The first “four letter word” that I remember being taught not to use was “CAN’T.” The options were to ask for help or to learn how to accomplish whatever it was that caused me to use that four letter word. Parents and grandparents encouraged me to be confident and independent. Just like the little engine that could, I could accomplish anything I set my mind to. That four letter word was not needed in my vocabulary.
From a very early age, my mom entered me in pageants like a traditional southern belle. She and the women in my family taught me that beauty is not judged by outward appearance but reflects inner character. Respect for others and being true to myself were of utmost importance to project beauty. As I grew older, pageants dwindled and sports took over. Through the support of my family, I was allowed to pursue any sport that piqued my interest: softball, soccer, basketball, and volleyball consumed every night of the week and most weekends of my youth through college. No matter the competition, the same projection of inner character applied. My primary opponent was myself and the internal standards I set to achieve my maximum capabilities. To me, beauty was projected through presenting my best inner self and proving my abilities through constant improvement.

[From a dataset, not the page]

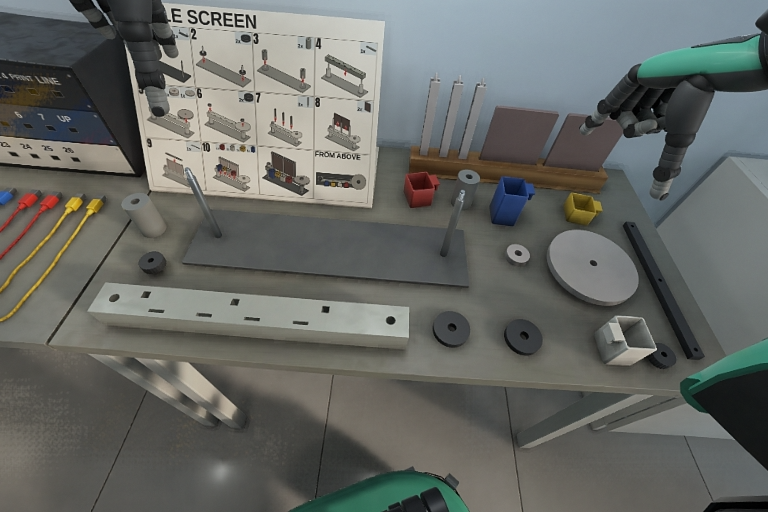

My family’s encouragement to pursue life’s possibilities and explore adventures fostered a since of confident independence and determination that I treasure as a part of my character. This confident independence also yields stubborn ignorance. In February 2008, I was presented with a proposition to share future adventures and discover new possibilities with someone who pushed me to dream bigger and achieve more. My stubborn ignorance feared this challenge to my independence, but Jeremy inspired me to redefine my own expectations and continue exploring life’s adventures together with him. He reshaped my perspective of beauty because of what he saw in me and for our future together.
Fast forward 5 years and many adventures later we ask, “Is there a “right time” to start a family?” We approached this idea with a nonchalant, “If it happens, it happens,” mindset and no pressure to make it happen. The thought of pregnancy always seemed a bit unnatural to me. I perceived it as an awkward state of existence with medically imposed limits, mental and emotional vulnerability, and lack of control that renders its subjects fragile and dependent hosts to delicate mini-humans. I never imagined not having kids – I just couldn’t picture myself as being pregnant. Limiting my activities seemed detrimental to my core being because those are times I feel most confident and beautiful.

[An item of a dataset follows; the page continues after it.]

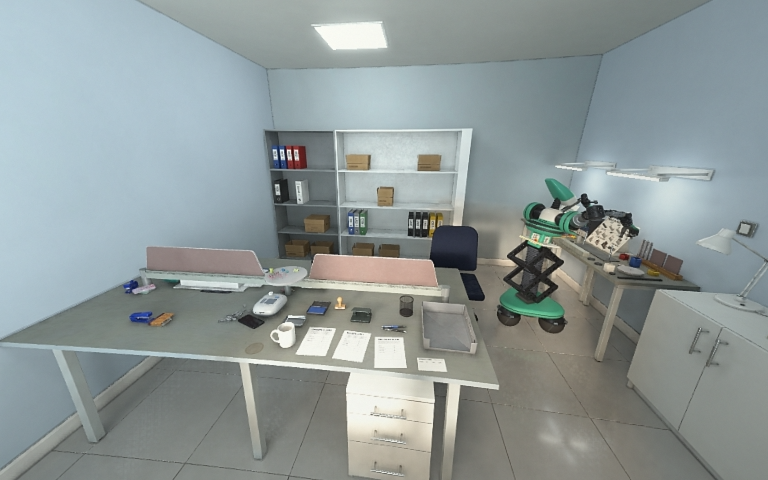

Throughout the first trimester and early second trimester I snowboarded, played volleyball and softball, and continued yoga with minimal modifications. I was in a bit of denial and refused to tell anyone other than close family and friends I was pregnant out of fear that I would be perceived differently. Slowly, I began to notice subtle differences in my reflection and how my body moved. My family and friends continued to encourage me without treating me differently. Jeremy was a motivator to push me when I needed it and a mediator to calm my inner fear of inactivity when I needed to rest. Little flutters, pokes, and jabs in my belly increased my awareness of the life that was forming in me and I began to accept limitations.

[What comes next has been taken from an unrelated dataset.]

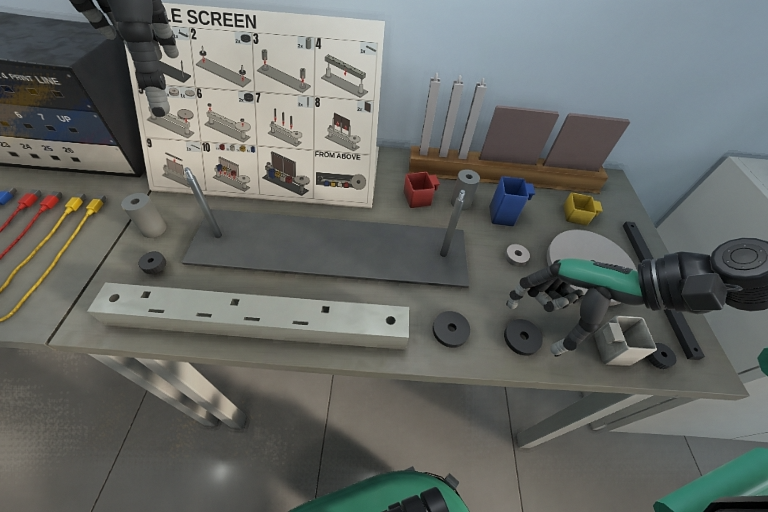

I’ve always considered that the only limits on life’s journey are self-imposed. Out of discernment, that haunting four letter word “CAN’T” has been minimally introduced throughout the past 36 weeks. These new challenges inspire a sense of curiosity and discovery. However, when my personal control is limited, internal grace is required that I fear is outside my capability. Physical strength, mental determination, and emotional confidence are the source of the beauty that I possess. Patience and situational flexibility require a level of mental and emotional control that I have not achieved. My goal is to embrace this challenge with a new perspective on beauty.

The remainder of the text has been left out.